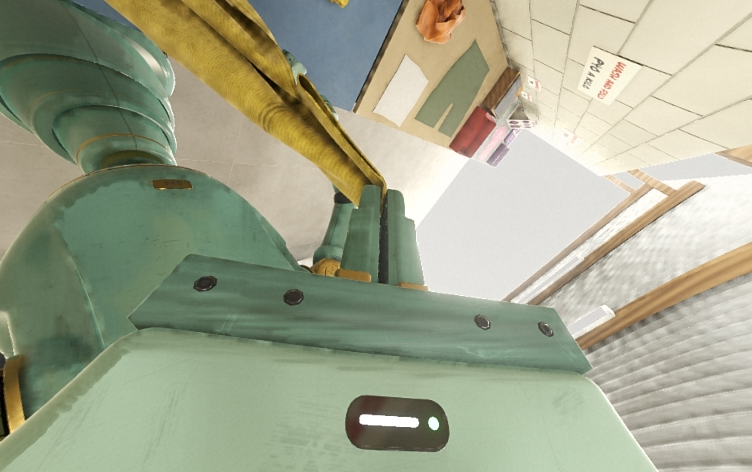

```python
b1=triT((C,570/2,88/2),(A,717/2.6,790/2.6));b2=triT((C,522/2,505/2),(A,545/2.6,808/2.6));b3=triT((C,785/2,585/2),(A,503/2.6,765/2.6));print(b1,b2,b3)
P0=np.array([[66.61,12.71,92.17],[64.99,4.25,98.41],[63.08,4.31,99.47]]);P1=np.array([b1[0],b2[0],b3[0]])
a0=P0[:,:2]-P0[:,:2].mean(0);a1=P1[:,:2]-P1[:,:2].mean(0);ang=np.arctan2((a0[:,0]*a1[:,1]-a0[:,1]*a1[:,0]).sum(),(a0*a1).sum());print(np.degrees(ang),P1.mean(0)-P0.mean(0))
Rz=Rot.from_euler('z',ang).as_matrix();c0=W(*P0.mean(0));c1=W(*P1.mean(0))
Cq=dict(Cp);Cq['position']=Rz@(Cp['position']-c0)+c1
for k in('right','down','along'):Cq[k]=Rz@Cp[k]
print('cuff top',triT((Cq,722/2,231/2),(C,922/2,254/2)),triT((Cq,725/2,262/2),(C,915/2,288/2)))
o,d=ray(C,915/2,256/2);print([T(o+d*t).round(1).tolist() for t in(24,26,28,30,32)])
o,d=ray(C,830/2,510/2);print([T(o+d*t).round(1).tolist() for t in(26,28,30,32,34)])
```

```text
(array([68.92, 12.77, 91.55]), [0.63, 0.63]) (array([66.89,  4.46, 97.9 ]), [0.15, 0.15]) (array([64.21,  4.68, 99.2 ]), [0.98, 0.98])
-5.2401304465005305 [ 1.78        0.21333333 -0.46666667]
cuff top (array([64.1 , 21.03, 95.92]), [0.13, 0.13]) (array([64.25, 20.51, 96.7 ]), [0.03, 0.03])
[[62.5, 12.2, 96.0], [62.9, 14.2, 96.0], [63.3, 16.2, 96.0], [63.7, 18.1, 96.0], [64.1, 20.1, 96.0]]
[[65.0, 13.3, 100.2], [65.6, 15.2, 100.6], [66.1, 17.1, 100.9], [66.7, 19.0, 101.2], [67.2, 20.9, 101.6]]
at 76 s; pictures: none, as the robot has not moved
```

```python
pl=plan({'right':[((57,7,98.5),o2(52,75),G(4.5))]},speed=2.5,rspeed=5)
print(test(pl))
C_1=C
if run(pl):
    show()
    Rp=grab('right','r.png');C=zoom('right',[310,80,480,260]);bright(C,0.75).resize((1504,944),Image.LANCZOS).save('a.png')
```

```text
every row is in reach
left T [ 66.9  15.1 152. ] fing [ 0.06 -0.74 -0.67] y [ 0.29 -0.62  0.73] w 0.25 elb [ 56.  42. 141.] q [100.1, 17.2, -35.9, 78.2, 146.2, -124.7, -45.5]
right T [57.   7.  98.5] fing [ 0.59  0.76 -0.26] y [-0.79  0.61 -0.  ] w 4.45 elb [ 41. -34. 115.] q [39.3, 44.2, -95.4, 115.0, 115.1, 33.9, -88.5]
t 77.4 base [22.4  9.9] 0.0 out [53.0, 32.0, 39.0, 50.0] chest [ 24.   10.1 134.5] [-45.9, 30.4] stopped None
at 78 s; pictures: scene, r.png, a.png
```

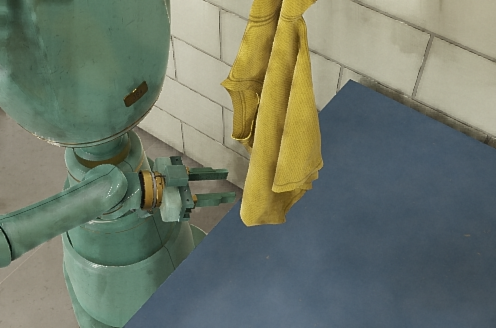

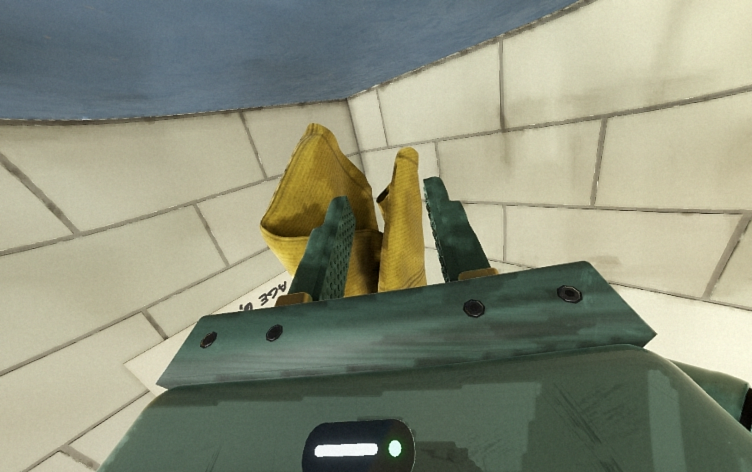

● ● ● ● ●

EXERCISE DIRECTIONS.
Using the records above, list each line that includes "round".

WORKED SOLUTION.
o,d=ray(C,915/2,256/2);print([T(o+d*t).round(1).tolist() for t in(24,26,28,30,32)])
o,d=ray(C,830/2,510/2);print([T(o+d*t).round(1).tolist() for t in(26,28,30,32,34)])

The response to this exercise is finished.